使用言語によって思考は影響を受けているというサピア・ウォーフの仮説は、そうだなと思うところも多い。
英語と日本語を考えてみると、お互いに発音や文法、文字の形がまるで違う。英語はアルファベット26文字に対して、日本語はひらがな・カタカナ・漢字。結論が最初にくる英語に対して、日本語は最後に結論。言語間の距離がお互いに遠いという性質がある。もう極端に遠い。
ということは、英語と日本語では思考が全く異なるという前提がそこにある。
当然、それに基づく文化や風習も異なる。
だから、日本語にはある感覚が英語にはない。その逆もある。
「おつかれさま」や「いただきます」などの日本語にぴったり合う英語表現がなかったりする。日本語の感覚を全て英語で表現できなくて当たり前で、それでいいと思っている。
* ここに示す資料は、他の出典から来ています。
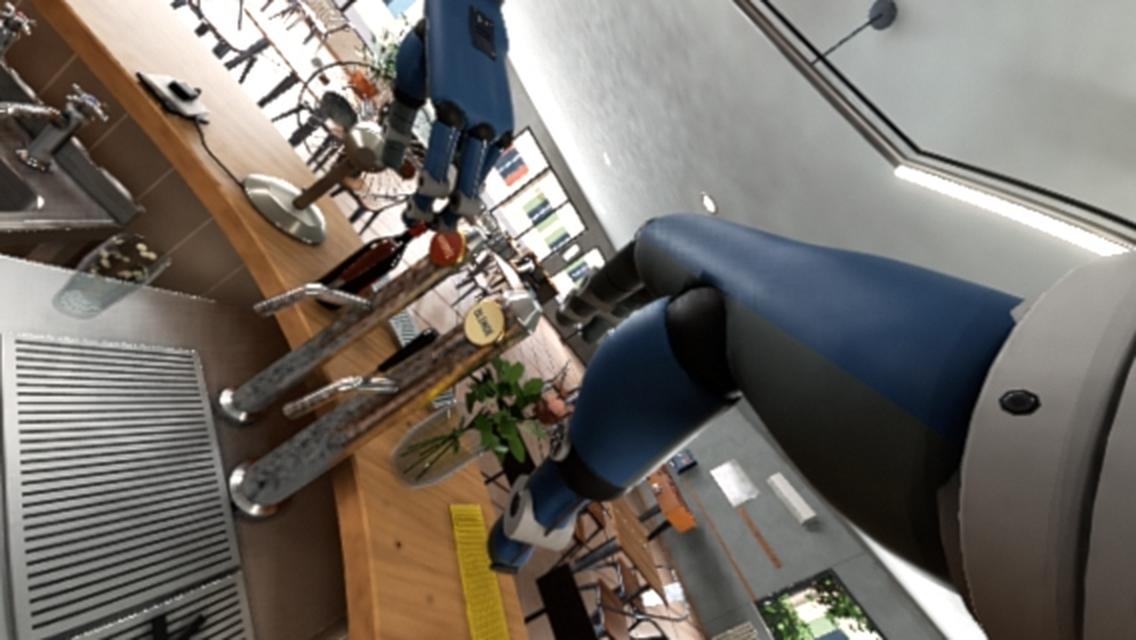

歩み寄っておそらくこんな感じだろうなとお互いに思っているのが現実。
全体的に社会構造が似ている国々同士では感覚的に理解できる要素が多いという面があるが、完全性にはほど遠い。不完全な世界の現状。それが本質と考えている。
他言語を学ぶ時に、言語学者は”多様性の寛容”が必要だと言っている。
動詞の過去形は終わりが「〜ed」になるものが多い、過去分詞も「〜ed」。eatやgetなど、それに当てはまらない動詞もたくさんある。そこには明確な理由がない。ただそうなっている。
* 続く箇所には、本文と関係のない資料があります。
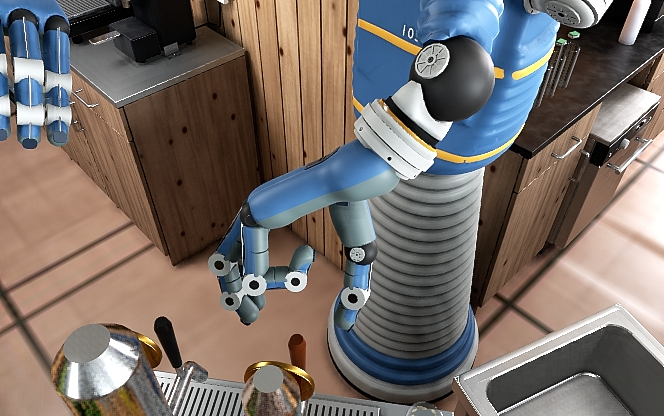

言語は数学ではない。回答は複数ある。「なんとなく」とか、「アバウトな感覚」を受け入れるのが大切。正解を求めないし、求めてもしょうがない。文法の法則性や規則性も一見あるようで、実は例外も多かったりする。実際、文法書によって解釈が異なったりしている。
それでも世界の人達はコミュニケーションを取ることができている。
日本にいると、言葉はきちんと話さなければならないと無意識に考えてしまう。
世界に出たら、正しさよりも伝えることが重要。正しさは後回しという現実がある。実際、身振り手振りで、restaurant, go とだけ言えば、「この人はレストランに行きたいのかな?」と相手は理解してくれる。
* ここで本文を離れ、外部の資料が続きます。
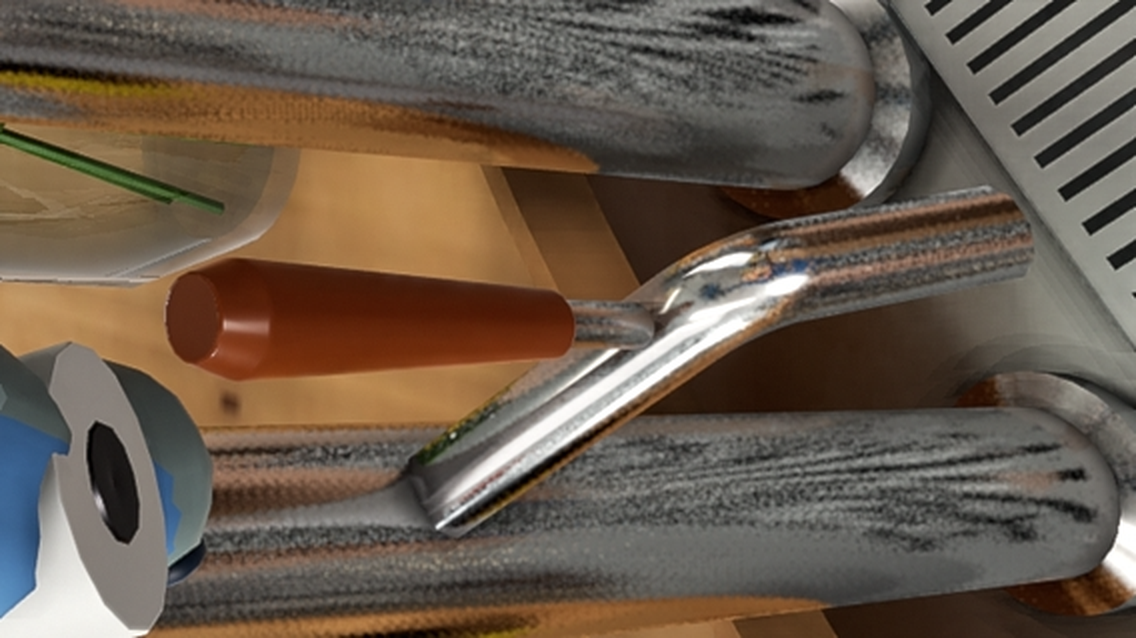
実際のコミュニケーションの中で、言語の役割は10%ないとも言われていて、それ以外は言葉以外のジェスチャーだったり、顔の表情だったりする。非言語コミュニケーションの役割が非常に大きい。
だから、口元だけで意思疎通をするというよりも、身体を使って伝えるということが必要なのだが、どうしても頭だけ使って、言葉だけを駆使してコミュニケーションしなきゃと考える傾向が日本人には特にある。
日本の識字率はほぼ100%。標準語は東京の山の手言葉がベースなので、地方から東京に来ると話す言葉が矯正される。美しい日本語を話す、書くというブームもあり、言葉は限りなく正確に話せないとダメというように日本人は無意識に思っている傾向がある。
正確さはもちろん大切だ。しかしそれ以前に、私は◯◯をしたい。とか、私は◯◯と思う。という意思を相手に分かってもらうということが優先で、その為には正しくなくても、先ほどのようにまずはrestaurant, goと言ってみるだけでいい。
すでにその段階で、海外の人は「You speak English.」と思う。全く話せないわけではない。粗くてもいい。出川イングリッシュがその証拠である(笑)。
他人から見られて言葉が下手だと思われる恐怖がただあるだけのように思う。日本だと下手な日本語を話す人は日頃見かけないからますますそう思う。それは外国人とのコミュニケーションにおいては不必要なプライドだ。
まずはなんとなくでも、正しくなくても、不完全性を受け入れて、話してみるということが僕は大切だと思っている。